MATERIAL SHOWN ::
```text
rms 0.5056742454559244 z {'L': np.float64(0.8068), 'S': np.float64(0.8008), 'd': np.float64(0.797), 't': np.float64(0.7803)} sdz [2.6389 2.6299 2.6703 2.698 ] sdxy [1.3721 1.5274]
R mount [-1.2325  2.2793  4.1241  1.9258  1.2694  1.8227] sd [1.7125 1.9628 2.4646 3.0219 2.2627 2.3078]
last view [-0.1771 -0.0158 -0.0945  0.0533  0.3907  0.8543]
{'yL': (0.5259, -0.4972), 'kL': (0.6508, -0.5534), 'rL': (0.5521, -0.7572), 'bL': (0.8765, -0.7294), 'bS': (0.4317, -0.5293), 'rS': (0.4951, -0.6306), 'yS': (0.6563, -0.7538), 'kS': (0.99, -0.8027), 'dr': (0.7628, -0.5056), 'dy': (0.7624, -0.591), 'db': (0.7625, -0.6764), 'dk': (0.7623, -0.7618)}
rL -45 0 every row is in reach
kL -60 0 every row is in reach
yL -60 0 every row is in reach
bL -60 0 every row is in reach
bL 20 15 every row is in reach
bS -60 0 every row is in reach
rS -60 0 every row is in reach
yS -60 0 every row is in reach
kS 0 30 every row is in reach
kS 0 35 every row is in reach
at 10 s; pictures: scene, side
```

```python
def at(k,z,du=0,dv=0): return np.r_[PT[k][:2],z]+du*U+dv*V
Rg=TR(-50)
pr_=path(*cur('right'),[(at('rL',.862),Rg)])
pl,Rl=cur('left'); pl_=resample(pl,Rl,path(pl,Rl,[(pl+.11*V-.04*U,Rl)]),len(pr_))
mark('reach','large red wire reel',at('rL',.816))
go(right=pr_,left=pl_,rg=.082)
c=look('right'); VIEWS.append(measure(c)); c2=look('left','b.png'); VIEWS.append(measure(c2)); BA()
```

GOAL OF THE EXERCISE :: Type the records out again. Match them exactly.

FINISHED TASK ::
```text
rms 0.5056742454559244 z {'L': np.float64(0.8068), 'S': np.float64(0.8008), 'd': np.float64(0.797), 't': np.float64(0.7803)} sdz [2.6389 2.6299 2.6703 2.698 ] sdxy [1.3721 1.5274]
R mount [-1.2325  2.2793  4.1241  1.9258  1.2694  1.8227] sd [1.7125 1.9628 2.4646 3.0219 2.2627 2.3078]
last view [-0.1771 -0.0158 -0.0945  0.0533  0.3907  0.8543]
{'yL': (0.5259, -0.4972), 'kL': (0.6508, -0.5534), 'rL': (0.5521, -0.7572), 'bL': (0.8765, -0.7294), 'bS': (0.4317, -0.5293), 'rS': (0.4951, -0.6306), 'yS': (0.6563, -0.7538), 'kS': (0.99, -0.8027), 'dr': (0.7628, -0.5056), 'dy': (0.7624, -0.591), 'db': (0.7625, -0.6764), 'dk': (0.7623, -0.7618)}
rL -45 0 every row is in reach
kL -60 0 every row is in reach
yL -60 0 every row is in reach
bL -60 0 every row is in reach
bL 20 15 every row is in reach
bS -60 0 every row is in reach
rS -60 0 every row is in reach
yS -60 0 every row is in reach
kS 0 30 every row is in reach
kS 0 35 every row is in reach
at 10 s; pictures: scene, side
```

```python
def at(k,z,du=0,dv=0): return np.r_[PT[k][:2],z]+du*U+dv*V
Rg=TR(-50)
pr_=path(*cur('right'),[(at('rL',.862),Rg)])
pl,Rl=cur('left'); pl_=resample(pl,Rl,path(pl,Rl,[(pl+.11*V-.04*U,Rl)]),len(pr_))
mark('reach','large red wire reel',at('rL',.816))
go(right=pr_,left=pl_,rg=.082)
c=look('right'); VIEWS.append(measure(c)); c2=look('left','b.png'); VIEWS.append(measure(c2)); BA()
```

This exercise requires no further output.